Selina was extremely slim. The question of weight and measurement was very important on the top floor. The ability or otherwise to wriggle sideways through the lavatory window would be one of those tests that only went to prove the club’s food policy to be unnecessarily fattening.

‘Suicidal,’ said Jane Wright who was miserable about her fatness and spent much of her time in eager dread of the next meal, and in making resolutions what to eat of it and what to leave, and in making counter-resolutions in view of the fact that her work at the publishers’ was essentially mental, which meant that her brain had to be fed more than most people’s.

Among the five top-floor members only Selina Redwood and Anne Baberton could manage to wriggle through the lavatory window, and Anne only managed it naked, having made her body slippery with margarine. After the first attempt, when she had twisted her ankle on the downward leap and grazed her skin on the return clamber, Anne said she would in future use her soap ration to facilitate the exit. Soap was as tightly rationed as margarine but more precious, for margarine was fattening, anyway. Face cream was too expensive to waste on the window venture.

Jane Wright could not see why Anne was so concerned about her one inch and a half on the hips more than Selina’s, since Anne was already slender and already fixed up for marriage. She stood on the lavatory seat and threw out Anne’s faded green dressing-gown for her to drape round her slippery body and asked what it was like out there. The two other girls on the floor were away for the week-end on this occasion.

Anne and Selina were peeping over the edge of the flat roof at a point where Jane could not see them. They returned to report that they had looked down on the back garden where Greggie was holding her conducted tour of the premises for ‘the benefit of two new members. She had been showing them the spot where the bomb had fallen and failed to go off, and had been removed by a bomb-squad, during which operation everyone had been obliged to leave the house. Greggie had also been showing them the spot where, in her opinion, an unexploded bomb still lay.

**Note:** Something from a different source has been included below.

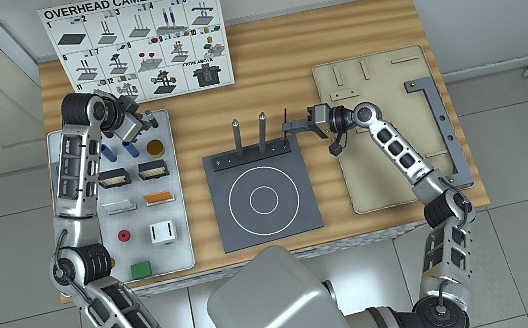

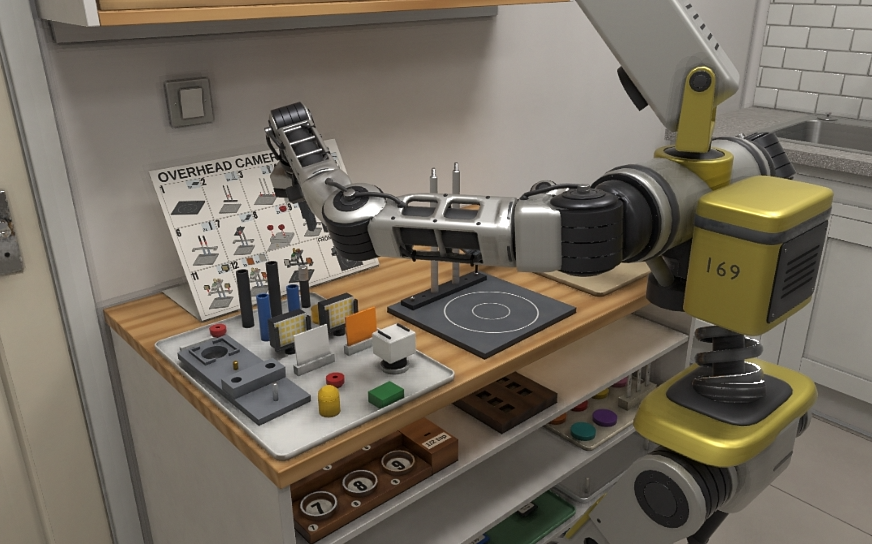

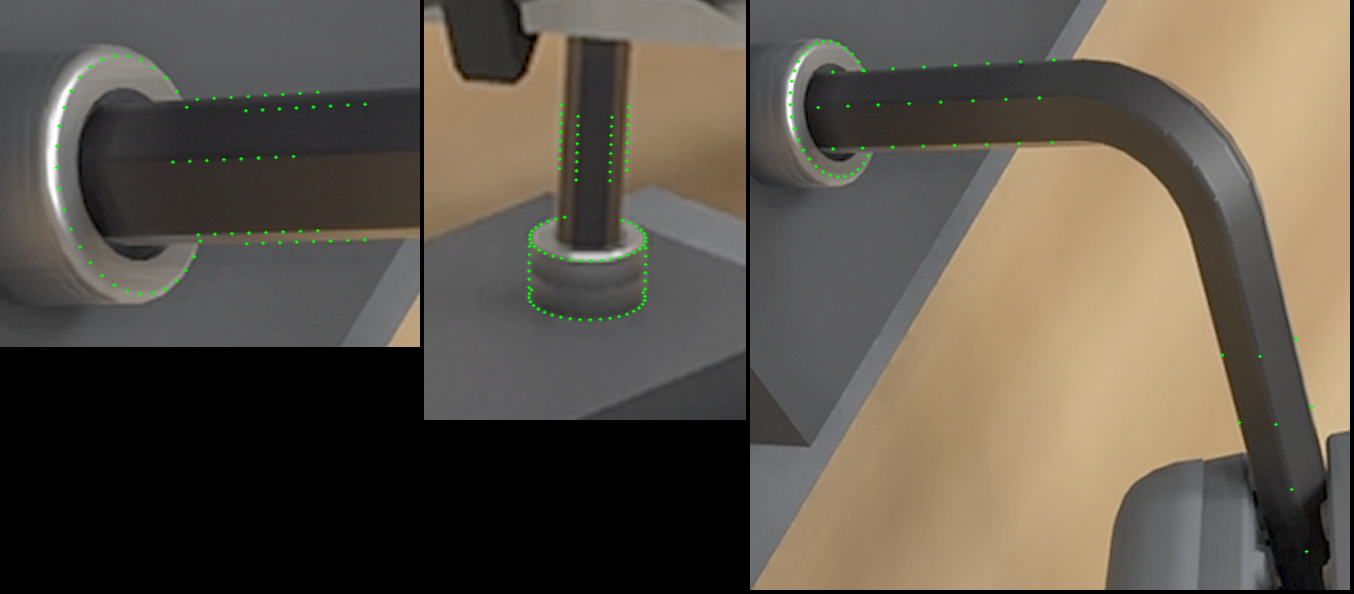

The girls got themselves back into the house.

‘Greggie and her sensations’: Jane felt she could scream. She added, ‘Cheese pie for supper tonight, guess how many calories?’

The answer, when they looked up the chart, was roughly 350 calories. ‘Followed by stewed cherries,’ said Jane, ‘94 calories normal helping unless sweetened by saccharine, in which case 64 calories. We’ve had over a thousand calories today already. It’s always the same on Sundays. The bread-and-butter pudding alone was—’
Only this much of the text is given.